O materialismo histórico e dialético desenvolvido por Marx e Engels surge como uma superação da oposição entre o hegelianismo – que vê a evolução histórica de forma idealista – e o materialismo vulgar, baseado no empirismo. Para Hegel, a história consiste num desenvolvimento do Espírito Absoluto, um tipo de razão metafísica inconsciente da qual os homens e sua história são apenas os agentes. O “estado social” determinaria o movimento histórico, e isso é a realização do Espírito Absoluto, e a evolução social é explicada pela passagem deste a uma fase superior. Como vemos, é uma explicação idealista, pois funda a causa do mundo em uma concepção metafísica.

Em relação à filosofia precedente, a filosofia hegeliana apresentava um aspecto revolucionário. Como diz Engels:

“Em Hegel, a verdade que a filosofia procurava conhecer já não era uma coleção de teses dogmáticas fixas que, uma vez descobertas, bastaria guardar de memória; agora a verdade residia no próprio processo do conhecimento, através do longo desenvolvimento histórico da ciência, que sobe, dos degraus inferiores, até os mais elevados do conhecimento, sem porém, alcançar jamais, com o desenvolvimento de uma pretensa verdade absoluta, um nível em que já não se possa continuar avançando, em que nada mais reste senão cruzar os braços e contemplar a verdade absoluta conquistada.” (ENGELS, Ludwig Feuerbach e o fim da filosofia clássica alemã)  
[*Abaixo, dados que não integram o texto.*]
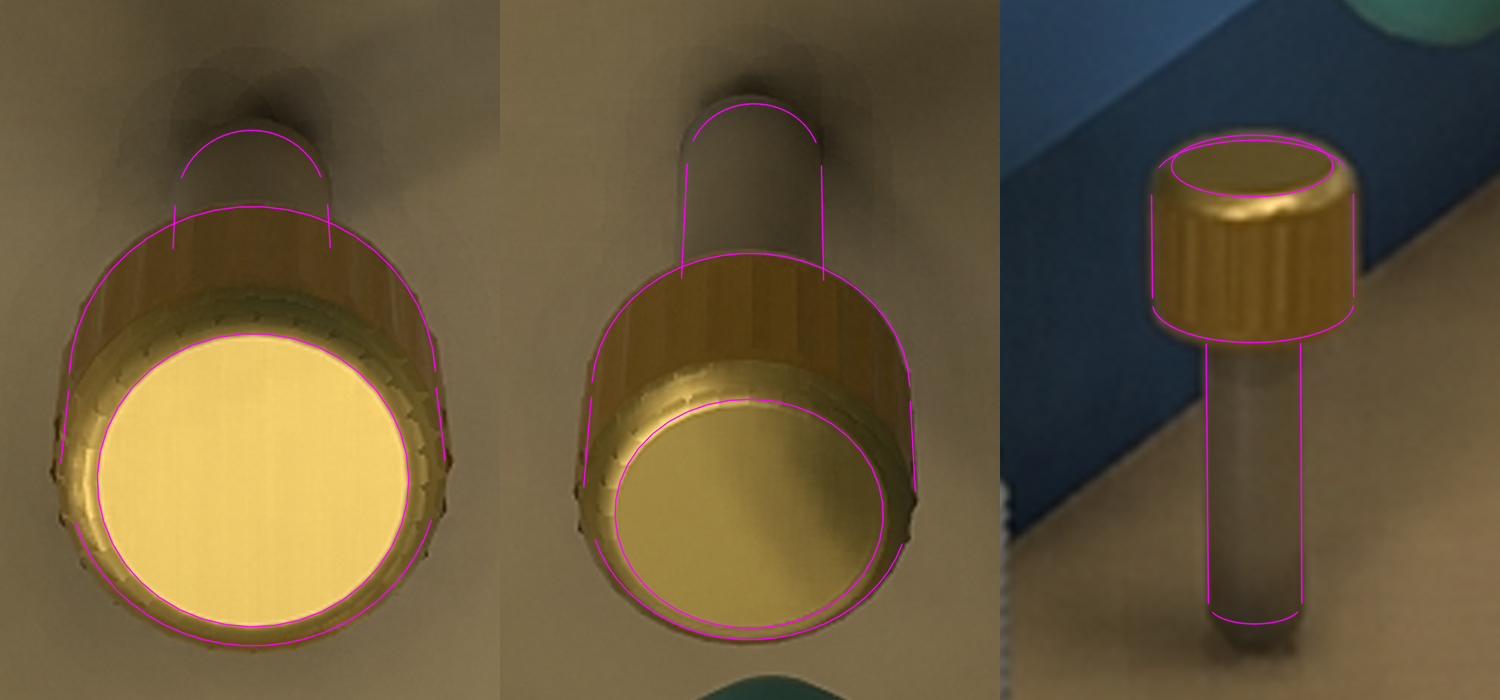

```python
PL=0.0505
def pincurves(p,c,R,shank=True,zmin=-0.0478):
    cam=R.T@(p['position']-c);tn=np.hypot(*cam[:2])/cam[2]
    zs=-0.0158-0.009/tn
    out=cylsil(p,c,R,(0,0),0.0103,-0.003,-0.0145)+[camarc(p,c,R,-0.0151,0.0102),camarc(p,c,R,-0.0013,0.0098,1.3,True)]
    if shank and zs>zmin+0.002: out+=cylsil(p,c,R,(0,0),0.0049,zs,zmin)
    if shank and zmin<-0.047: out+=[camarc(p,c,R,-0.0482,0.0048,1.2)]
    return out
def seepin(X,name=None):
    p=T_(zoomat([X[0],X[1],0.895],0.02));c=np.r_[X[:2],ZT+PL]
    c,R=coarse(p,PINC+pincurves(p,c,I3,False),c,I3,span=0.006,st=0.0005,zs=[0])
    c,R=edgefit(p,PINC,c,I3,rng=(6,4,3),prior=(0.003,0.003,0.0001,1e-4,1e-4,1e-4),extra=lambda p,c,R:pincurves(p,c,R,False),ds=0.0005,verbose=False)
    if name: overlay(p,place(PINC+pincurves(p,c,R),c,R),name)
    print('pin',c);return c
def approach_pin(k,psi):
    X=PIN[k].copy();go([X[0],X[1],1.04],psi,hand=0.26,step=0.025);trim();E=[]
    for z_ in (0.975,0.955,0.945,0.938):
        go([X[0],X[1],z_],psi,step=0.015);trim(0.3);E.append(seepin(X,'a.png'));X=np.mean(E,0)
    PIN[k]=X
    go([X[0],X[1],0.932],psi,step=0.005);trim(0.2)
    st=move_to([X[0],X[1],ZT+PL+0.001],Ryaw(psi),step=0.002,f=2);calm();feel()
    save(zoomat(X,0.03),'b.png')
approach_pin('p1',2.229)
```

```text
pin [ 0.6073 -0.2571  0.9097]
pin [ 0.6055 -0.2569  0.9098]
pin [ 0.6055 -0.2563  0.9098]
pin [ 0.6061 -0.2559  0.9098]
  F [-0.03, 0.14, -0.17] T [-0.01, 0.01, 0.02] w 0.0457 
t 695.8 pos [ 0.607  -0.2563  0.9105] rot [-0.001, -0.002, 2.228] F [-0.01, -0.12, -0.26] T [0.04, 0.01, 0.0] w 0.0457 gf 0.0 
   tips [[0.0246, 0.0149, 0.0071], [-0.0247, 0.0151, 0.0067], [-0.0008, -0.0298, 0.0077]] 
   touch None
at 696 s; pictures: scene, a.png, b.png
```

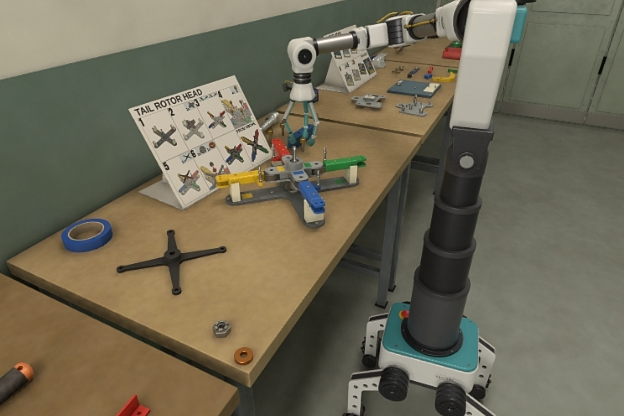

Contudo, para que a dialética pudesse explicar o mundo, era preciso escapar ao idealismo: “Hegel, como bom idealista que era, impregnou a dialética desenvolvida de idealismos e elementos místicos, ao defender que a essência da realidade estava embasado nas idéias. Dessa forma, a “revolução das ideias” seria capaz de arrastar consigo a realidade: “O Espírito é a causa do mundo” (Enciclopédia de Hegel). Marx e Engels libertaram a dialética da casca do idealismo de Hegel, alcançando então seu oposto: o materialismo.” (NOVACK).

Nascia então o materialismo dialético, que pode ser sintetizado na seguinte passagem dos jovens Marx e Engels:

“Inteiramente ao contrário do que ocorre na filosofia alemã, que desce do céu à terra, aqui se ascende da terra ao céu. (…) Não é a consciência que determina a vida, mas a vida é que determina a consciência. No primeiro modo de consideração, parte-se da consciência como se ela fora um indivíduo vivo; no segundo, que corresponde à vida real, parte-se do indivíduo vivo e real e considera-se a consciência como sua consciência. (…) E logo que se expõe este processo ativo de vida, a história deixa de ser uma coleção de fatos mortos, tal como se apresenta aos empiristas – que, ademais, são abstratos – , ou uma ação imaginária de sujeitos imaginários, como para os idealistas.” (MARX; ENGELS).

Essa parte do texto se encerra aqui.